Остаток ночи Клер провела без сна, с рассветом встала и ходила из угла в угол комнаты, выжидала, думала. Поглядывала на серебряную пороховницу, что принес Комаровский ей ночью. Снова ходила из угла в угол, потом открыла платяной шкаф. Из ее черных траурных платьев остались только зимние суконные, негодные для лета, и бальное атласное с глубоким декольте, тоже неподходящее для повседневной жизни. Летних платьев болталось на распялках только два – желтое в голубой цветочек, черт возьми, как назло это были розы! И белое батистовое, соблазнительное до неприличия. Клер сдернула с распялок желтое платье. Под него надо было обязательно надевать корсет. И она надела, не прибегая к помощи горничной – использовала маленькие английские хитрости, которым научила ее сводная сестра Мэри Шелли – один шнурок корсета протягивался сразу через все дырочки на одной стороне, второй на другой. Затем Клер окружила себя корсетом, завела правую руку назад за правое плечо, а левую назад, ухватившись за нижний и верхний концы шнура, и, резко распрямив руки, туго затянула шнурки, чтобы корсет плотно сел по фигуре.

Надела желтое в голубой цветочек платье, схватила флорентийскую шляпку. Сунув заряженный пистолет и лорнет в ридикюль, она вышла из дома и… остановилась.

Стоп, что ты делаешь? Ты собираешься снова в Охотничий павильон? Ты делаешь первый шаг – сама к примирению с русским? Да, да, да… Клер пошла решительно и снова остановилась. Голос разума шептал ей: вспомни, так было у вас и с Байроном – после жестокой ссоры ты делала первый шаг сама к примирению, и он поначалу был счастлив и рад, однако впоследствии – когда новые ссоры разводили вас в разные стороны – он упрекал тебя именно этим! Твердил, что ты его преследовала, не давала ему проходу, являлась к нему сама, когда он тебя не хотел и не звал. Он писал в письмах всем друзьям об этом и даже своей сестрице в Англию, называя тебя, Клер, безумной глупой девчонкой, а затем уже и «несносной особой». И ты хочешь и здесь повторения подобного? Ты не научилась ничему и собираешься снова наступить на те же грабли?

Я научилась, я все это пережила… Но здесь другая ситуация. Дело настолько серьезное и важное, что оно стоит примирения. Речь идет о человеческих жизнях. Одна, без русского, я не справлюсь, не смогу. А он… он, кажется, тоже заинтересован в нашем… сотрудничестве.
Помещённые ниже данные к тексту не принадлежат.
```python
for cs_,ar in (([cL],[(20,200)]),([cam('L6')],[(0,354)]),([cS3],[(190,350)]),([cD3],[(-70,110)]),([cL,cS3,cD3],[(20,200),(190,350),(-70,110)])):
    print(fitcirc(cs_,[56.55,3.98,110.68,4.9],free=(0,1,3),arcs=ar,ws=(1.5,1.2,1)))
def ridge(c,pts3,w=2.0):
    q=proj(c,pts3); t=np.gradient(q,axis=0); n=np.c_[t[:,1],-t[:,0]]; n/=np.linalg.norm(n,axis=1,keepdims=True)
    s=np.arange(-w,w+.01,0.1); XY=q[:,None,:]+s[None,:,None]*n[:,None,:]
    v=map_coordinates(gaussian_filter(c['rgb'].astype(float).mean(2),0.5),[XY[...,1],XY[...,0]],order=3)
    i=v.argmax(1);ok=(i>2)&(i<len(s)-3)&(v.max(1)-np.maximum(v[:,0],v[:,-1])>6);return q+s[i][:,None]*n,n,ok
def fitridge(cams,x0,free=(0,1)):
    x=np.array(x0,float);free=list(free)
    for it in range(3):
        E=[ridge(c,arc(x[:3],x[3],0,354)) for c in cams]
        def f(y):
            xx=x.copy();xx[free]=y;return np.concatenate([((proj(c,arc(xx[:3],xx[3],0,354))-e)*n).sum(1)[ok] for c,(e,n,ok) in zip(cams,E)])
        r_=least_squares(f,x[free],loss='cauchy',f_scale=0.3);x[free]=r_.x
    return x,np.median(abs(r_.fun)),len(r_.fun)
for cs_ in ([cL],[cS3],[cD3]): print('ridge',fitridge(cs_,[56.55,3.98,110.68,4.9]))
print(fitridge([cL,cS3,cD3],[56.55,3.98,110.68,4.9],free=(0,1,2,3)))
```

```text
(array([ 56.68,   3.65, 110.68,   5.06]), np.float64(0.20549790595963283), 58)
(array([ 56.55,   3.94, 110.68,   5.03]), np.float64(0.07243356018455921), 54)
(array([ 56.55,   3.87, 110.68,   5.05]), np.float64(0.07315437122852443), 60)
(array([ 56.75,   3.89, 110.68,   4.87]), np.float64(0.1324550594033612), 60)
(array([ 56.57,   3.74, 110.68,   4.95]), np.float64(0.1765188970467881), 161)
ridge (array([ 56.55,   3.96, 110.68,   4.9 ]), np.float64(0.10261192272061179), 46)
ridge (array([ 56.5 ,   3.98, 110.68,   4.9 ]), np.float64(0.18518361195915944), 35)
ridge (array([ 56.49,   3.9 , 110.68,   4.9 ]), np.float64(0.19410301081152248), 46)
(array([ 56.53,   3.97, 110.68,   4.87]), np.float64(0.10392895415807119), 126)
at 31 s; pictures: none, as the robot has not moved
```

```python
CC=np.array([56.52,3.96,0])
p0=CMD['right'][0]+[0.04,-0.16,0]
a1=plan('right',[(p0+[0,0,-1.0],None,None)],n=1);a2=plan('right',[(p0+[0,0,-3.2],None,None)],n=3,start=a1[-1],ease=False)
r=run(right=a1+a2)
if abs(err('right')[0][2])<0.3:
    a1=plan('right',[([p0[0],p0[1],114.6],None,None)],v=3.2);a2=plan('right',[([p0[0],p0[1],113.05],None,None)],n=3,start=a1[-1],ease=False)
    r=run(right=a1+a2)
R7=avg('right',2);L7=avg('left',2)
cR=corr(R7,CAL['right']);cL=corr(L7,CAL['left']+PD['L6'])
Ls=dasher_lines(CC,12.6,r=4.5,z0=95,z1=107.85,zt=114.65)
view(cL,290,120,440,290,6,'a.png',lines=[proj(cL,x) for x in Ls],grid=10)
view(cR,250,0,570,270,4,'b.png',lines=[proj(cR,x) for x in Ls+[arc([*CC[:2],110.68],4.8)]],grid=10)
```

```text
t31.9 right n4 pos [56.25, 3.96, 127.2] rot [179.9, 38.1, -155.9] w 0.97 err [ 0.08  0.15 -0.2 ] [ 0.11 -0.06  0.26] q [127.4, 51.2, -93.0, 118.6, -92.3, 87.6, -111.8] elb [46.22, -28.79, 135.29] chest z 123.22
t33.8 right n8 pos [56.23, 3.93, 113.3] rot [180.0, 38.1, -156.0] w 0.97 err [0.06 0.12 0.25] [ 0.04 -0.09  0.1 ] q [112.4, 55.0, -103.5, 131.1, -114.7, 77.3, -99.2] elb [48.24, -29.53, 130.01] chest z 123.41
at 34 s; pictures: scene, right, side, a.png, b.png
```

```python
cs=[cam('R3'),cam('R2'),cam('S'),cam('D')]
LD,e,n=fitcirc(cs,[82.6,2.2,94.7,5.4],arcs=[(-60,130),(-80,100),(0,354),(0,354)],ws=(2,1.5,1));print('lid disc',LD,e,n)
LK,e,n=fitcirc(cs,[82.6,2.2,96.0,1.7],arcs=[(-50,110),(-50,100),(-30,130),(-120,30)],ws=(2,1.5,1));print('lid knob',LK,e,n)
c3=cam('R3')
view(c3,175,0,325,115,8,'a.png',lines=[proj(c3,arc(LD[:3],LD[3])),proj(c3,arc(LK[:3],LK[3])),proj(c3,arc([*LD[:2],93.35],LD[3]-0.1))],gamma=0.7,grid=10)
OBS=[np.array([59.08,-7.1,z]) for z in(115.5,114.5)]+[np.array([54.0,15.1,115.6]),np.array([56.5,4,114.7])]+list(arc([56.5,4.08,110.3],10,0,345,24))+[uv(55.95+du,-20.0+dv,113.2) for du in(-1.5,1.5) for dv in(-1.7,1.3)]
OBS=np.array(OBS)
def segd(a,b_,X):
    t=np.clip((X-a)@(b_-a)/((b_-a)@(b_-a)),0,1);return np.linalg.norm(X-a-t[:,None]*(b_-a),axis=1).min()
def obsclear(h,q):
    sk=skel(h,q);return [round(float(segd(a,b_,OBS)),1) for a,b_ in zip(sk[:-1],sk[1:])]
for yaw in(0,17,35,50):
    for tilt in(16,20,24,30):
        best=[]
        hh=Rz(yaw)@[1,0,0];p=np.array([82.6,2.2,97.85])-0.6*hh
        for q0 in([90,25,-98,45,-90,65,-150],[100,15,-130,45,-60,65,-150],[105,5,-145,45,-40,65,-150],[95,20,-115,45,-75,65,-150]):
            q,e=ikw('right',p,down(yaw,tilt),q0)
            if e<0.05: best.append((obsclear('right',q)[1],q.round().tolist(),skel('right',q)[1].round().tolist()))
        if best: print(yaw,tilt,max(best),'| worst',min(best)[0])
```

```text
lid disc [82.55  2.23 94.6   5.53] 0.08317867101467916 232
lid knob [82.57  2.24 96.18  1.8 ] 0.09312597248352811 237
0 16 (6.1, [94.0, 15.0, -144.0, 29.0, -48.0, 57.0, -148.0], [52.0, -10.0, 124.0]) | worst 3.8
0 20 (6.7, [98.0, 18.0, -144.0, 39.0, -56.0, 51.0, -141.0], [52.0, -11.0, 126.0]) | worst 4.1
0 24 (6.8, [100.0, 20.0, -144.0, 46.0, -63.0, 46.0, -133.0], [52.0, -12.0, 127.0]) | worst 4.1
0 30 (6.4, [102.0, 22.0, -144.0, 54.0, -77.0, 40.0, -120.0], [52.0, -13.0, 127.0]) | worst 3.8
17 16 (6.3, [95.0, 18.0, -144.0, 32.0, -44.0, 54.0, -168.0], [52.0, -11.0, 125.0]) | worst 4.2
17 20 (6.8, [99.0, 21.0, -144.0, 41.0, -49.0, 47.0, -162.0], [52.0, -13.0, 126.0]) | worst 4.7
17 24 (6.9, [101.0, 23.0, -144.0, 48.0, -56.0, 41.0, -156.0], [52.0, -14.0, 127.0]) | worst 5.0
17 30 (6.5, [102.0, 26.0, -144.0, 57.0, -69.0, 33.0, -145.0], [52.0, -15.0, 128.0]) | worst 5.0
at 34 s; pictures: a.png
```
И это ты называешь «сотрудничеством»? – ехидно вопрошал голос разума. Вспомни его лицо, когда вы расстались, его взгляд, когда он заявился ночью. Ты разучилась читать по мужским лицам, малиновка моя?

Клер ощутила жар румянца на щеках. Вот и опять ты покраснела, как рак, малиновка… Потому что разум и чувства…

– Мадемуазель Клер! Вы к графу продолжать ваше расследование? Подождите, и я с вами!

Клер растерянно обернулась – со ступеней дома быстро спускался герр Гамбс с каким-то свертком из холстины в руке.

– Управился с неотложными утренними делами по хозяйству и прямо к нему в Охотничий павильон спешу. Дело не терпит отлагательств. Это по поводу того кинжала, что мы вытащили из тела стряпчего. Но, на мой взгляд, это никакой не кинжал!

– А что же? – спросила Клер.

– Долго объяснять, я вам с графом наглядно все покажу. Идемте скорей. – Он предложил ей руку, и они быстро пошли по аллее.

Комаровского там не было: ни под той липой, ни в конце аллеи, ни у статуи. Однако в столь ранний час у пруда наблюдалось некое непонятное движение – по противоположному берегу сначала проскакали от павильона два фельдъегеря, затем два конных жандарма с унтер-офицером. Потом Клер и Гамбс увидели спешащего деревенского старосту.

«Вот все само собой и решилось, – думала Клер, шагая. – Старик-управляющий сыграл роль судьбы».

– Видите ли, мадемуазель, граф – человек решительный, сильного характера, – начал немец-управляющий издалека и очень деликатно. – Он не отступается от задуманного, тем более если его что-то чрезвычайно волнует или влечет. Насчет его семьи скажу вам одно – все годы, что я провел подле него, у него было мало времени на семью. Его супруга жила в Петербурге и в их орловском имении, занималась делами, хозяйством, детьми. А граф неотлучно находился при особе государя Александра, сопровождал его во всех поездках, путешествиях за границу в качестве генерал-адъютанта, был крайне занят. Он навещал свою семью наездами и нечасто, скажем так… На романы на стороне у него тоже времени не было. Но вы понимаете, что он всегда был в центре пристального женского внимания – блестящий царский адъютант, для которого нет невозможного, и при этом хорошо образован, говорит на европейских языках, сам пишет свои исторические «Записки», дерется на дуэли по каждому поводу, владеет всеми видами оружия, как холодного, так и огнестрельного… Достаточно на него посмотреть – он уже шагнул за пятый десяток, но внешне ему никто не даст больше сорока пяти лет. Его физические данные поражают. Он ведь в молодости едва не стал фаворитом государыни Екатерины, потеснив самого графа Зубова.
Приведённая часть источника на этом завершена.